In the face of high borrowing rates, geopolitical instability and volatile economic conditions, the global art market still managed to notch an estimated $65 billion in sales in 2023, according to a joint report from Art Basel and UBS Group AG. That’s the good news.

Less encouraging is the fact that sales, which include those via auctions and art galleries alike, are down 4% in value from 2022. And that’s not factoring in inflation, which could mean the real value of the market’s contraction is more severe.

“I was actually slightly pleasantly surprised that it didn’t decline more,” says the report’s author Clare McAndrew, speaking in reference to the nominal 4% decline. “Talking to people in the last quarter of last year especially, it was pretty tough.” 

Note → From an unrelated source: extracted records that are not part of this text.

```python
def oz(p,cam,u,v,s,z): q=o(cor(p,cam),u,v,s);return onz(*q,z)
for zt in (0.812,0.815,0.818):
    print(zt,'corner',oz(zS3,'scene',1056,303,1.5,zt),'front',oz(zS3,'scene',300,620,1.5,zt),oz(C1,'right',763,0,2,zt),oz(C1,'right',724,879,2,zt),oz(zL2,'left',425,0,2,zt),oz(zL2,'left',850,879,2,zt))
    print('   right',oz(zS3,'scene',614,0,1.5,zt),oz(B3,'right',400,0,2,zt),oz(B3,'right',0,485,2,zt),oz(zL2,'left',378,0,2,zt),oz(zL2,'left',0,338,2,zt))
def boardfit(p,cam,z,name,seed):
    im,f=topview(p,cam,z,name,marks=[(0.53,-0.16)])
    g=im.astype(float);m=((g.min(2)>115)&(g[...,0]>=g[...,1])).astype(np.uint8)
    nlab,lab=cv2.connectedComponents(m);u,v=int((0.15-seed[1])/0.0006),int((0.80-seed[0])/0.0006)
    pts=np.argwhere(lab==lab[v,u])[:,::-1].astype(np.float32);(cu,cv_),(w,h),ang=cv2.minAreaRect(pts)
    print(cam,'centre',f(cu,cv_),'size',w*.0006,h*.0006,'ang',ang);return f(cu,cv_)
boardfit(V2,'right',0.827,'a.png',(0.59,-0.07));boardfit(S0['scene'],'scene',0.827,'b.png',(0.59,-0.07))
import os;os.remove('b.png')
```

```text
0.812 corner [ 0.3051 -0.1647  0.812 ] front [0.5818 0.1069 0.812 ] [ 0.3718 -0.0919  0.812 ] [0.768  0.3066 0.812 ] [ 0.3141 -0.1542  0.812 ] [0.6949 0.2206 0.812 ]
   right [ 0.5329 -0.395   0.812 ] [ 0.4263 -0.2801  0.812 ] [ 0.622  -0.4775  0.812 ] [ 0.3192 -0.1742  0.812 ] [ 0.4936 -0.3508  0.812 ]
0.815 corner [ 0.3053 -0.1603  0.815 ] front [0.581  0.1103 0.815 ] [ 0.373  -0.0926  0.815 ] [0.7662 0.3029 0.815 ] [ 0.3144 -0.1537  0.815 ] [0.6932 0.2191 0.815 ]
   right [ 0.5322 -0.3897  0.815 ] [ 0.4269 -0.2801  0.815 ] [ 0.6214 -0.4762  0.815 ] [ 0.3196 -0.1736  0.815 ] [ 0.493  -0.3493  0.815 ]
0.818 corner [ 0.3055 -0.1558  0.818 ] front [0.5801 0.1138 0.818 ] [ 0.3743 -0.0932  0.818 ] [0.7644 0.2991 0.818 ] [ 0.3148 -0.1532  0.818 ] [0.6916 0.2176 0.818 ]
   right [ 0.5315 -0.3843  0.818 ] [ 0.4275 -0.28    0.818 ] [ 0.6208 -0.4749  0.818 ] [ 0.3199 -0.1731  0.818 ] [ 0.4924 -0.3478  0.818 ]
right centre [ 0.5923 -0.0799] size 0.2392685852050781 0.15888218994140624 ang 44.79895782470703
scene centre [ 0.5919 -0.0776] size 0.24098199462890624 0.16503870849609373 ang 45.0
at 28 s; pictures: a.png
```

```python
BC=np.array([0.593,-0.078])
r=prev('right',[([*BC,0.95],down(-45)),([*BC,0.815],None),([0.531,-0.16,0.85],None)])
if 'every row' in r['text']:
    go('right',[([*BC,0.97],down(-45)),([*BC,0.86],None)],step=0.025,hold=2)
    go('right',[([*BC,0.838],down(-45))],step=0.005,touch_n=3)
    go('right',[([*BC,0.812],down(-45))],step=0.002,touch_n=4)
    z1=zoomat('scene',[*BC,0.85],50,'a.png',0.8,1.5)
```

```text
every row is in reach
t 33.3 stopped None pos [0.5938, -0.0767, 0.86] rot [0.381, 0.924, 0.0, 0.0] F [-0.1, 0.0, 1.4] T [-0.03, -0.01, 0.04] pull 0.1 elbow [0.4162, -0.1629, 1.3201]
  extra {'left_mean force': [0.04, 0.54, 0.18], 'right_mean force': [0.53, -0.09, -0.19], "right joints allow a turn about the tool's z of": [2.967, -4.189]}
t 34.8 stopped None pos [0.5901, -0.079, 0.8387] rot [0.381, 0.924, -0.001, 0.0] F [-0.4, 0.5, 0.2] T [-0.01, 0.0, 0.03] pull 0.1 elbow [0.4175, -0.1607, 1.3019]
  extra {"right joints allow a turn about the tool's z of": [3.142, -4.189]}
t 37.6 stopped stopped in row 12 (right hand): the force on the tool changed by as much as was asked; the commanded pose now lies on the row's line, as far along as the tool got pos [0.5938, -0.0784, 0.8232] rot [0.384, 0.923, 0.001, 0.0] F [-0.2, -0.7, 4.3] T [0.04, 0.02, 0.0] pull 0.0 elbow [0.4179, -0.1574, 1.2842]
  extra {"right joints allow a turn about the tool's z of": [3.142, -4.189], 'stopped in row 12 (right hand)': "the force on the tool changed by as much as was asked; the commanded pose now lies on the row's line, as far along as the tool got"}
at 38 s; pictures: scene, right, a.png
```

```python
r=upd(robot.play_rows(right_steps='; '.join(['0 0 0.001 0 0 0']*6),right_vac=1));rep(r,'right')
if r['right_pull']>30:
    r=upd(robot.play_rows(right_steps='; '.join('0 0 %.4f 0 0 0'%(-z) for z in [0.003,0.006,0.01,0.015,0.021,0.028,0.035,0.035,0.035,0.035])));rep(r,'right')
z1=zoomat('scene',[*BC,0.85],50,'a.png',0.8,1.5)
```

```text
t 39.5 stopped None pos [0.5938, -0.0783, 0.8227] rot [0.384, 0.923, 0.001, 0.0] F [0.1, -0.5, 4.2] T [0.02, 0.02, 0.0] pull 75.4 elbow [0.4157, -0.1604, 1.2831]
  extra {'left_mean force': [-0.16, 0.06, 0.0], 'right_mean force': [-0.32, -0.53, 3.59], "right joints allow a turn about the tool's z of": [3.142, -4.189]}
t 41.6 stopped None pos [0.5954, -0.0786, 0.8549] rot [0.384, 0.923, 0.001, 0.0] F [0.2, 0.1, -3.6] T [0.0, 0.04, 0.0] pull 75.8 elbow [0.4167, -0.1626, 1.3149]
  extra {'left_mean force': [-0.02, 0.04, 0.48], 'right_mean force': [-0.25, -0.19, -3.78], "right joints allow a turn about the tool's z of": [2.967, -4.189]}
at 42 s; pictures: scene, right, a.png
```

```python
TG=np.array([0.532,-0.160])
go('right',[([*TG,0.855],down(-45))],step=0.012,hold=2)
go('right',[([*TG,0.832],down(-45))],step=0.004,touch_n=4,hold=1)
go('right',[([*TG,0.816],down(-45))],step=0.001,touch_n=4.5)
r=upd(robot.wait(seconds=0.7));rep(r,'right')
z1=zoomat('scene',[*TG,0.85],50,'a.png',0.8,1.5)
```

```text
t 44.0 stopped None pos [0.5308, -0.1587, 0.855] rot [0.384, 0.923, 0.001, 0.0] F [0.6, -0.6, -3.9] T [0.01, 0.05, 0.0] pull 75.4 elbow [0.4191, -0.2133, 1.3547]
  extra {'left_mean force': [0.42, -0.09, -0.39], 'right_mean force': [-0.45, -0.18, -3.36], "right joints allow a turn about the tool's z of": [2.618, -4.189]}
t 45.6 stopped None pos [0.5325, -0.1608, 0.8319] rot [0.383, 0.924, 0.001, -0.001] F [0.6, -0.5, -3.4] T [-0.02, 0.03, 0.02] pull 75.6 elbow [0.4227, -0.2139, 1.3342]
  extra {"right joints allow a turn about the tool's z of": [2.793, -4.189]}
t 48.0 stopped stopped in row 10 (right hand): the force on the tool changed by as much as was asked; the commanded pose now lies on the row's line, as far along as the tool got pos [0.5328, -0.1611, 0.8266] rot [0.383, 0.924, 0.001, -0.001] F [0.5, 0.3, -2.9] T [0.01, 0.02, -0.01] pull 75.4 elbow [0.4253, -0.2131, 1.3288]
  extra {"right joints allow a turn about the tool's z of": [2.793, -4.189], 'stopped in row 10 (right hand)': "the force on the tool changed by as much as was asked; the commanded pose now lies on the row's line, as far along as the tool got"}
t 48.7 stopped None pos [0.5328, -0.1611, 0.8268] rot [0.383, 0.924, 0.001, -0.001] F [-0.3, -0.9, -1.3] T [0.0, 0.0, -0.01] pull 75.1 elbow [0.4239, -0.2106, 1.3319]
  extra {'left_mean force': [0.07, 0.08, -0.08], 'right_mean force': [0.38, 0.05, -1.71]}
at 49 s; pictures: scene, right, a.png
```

McAndrew, the founder of the research and consulting firm Arts Economics, says the 2023 art market was in many respects the opposite of the year prior: “In 2022, it was definitely the high end doing much better and everything else kind of slowing,” she says, in reference to works priced in the millions of dollars. “And then we saw that kind of turn on its head a little bit last year, with the high end really kind of thinning out, but there still was activity going on at that kind of lower price level.” 

Global Declines
The U.S. maintained its dominant art world position, representing 42% of sales by value (which includes both primary and secondary markets), according to the report. And despite a series of high-profile auction flops—including the Long Museum’s disappointing sale at Sotheby’s in Hong Kong—China managed to surpass the UK as the second-biggest market, with its share rising to 19%; the UK sank to third place, with 17%. France came in a distant fourth, with 7% of sales by value, totaling $4.6 billion in sales.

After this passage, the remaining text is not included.